Cadeddu J A, Bzostek A, Schreiner S, Barnes A C, Roberts W W, Anderson J H, Taylor R H, Kavoussi L R
James Buchanan Brady Urological Institute and the Department of Radiology, Johns Hopkins Medical Institutions, Baltimore, Maryland 21224, USA.
J Urol. 1997 Oct;158(4):1589-93.
Percutaneous renal access can be challenging, particularly when the collecting system is not distended. Precise entry into a selected calyx facilitates subsequent percutaneous manipulations, but this skill requires extensive experience. In an attempt to improve accuracy while decreasing technical challenges, we developed a robotic system that automates the task of fluoroscopic image-guided percutaneous needle placement.

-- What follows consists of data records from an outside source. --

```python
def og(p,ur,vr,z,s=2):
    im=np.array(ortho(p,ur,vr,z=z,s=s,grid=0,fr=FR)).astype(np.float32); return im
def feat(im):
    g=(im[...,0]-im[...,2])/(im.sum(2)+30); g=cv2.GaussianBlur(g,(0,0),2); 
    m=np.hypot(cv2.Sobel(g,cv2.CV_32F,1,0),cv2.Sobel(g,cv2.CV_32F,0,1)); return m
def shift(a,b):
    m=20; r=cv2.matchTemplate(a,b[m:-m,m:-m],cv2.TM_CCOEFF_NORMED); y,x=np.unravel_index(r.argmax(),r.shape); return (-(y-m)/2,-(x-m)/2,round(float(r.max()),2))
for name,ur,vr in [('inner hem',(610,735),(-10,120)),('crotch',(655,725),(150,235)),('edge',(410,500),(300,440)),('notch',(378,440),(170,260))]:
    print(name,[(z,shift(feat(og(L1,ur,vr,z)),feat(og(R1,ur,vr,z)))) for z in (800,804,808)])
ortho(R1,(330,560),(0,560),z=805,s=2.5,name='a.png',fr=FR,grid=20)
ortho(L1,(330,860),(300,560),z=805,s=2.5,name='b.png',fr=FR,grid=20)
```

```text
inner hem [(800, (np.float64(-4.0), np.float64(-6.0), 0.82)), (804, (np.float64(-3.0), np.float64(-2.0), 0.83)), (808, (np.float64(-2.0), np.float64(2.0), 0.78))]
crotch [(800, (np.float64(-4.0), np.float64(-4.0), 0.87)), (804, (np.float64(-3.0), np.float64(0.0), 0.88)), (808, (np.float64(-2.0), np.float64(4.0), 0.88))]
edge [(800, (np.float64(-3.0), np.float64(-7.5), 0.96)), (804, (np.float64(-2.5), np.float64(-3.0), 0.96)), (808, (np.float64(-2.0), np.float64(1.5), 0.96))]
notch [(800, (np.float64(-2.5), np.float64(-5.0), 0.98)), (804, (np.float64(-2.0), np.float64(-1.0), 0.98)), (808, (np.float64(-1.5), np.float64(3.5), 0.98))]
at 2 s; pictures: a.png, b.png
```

The prototype system consisted of a three degree-of-freedom robot with a needle injector end-effector. Imaging was provided by a biplanar fluoroscope. After correction of image distortion and fluoroscope calibration, robot to image-space registration was completed. To validate the system's ability to insert a needle into a calyx, ex vivo porcine kidneys suspended in agarose gel and distended with iodinated contrast solution were used as a model. In situ renal access tests with three 20 kg. pigs were performed. Access was confirmed by passing a flexible wire or aspirating iodinated contrast from the collecting system.
The diameter of target calyces ranged from 3 to 7 mm. The in vitro accuracy of final needle tip positioning was 0.43 mm. In the ex vivo model, successful "one stick" access occurred on 10 of 12 attempts (83%). In situ access on the first attempt was successful for 6 of 12 target calyces (50%). Needle or tissue deflection accounted for each failure.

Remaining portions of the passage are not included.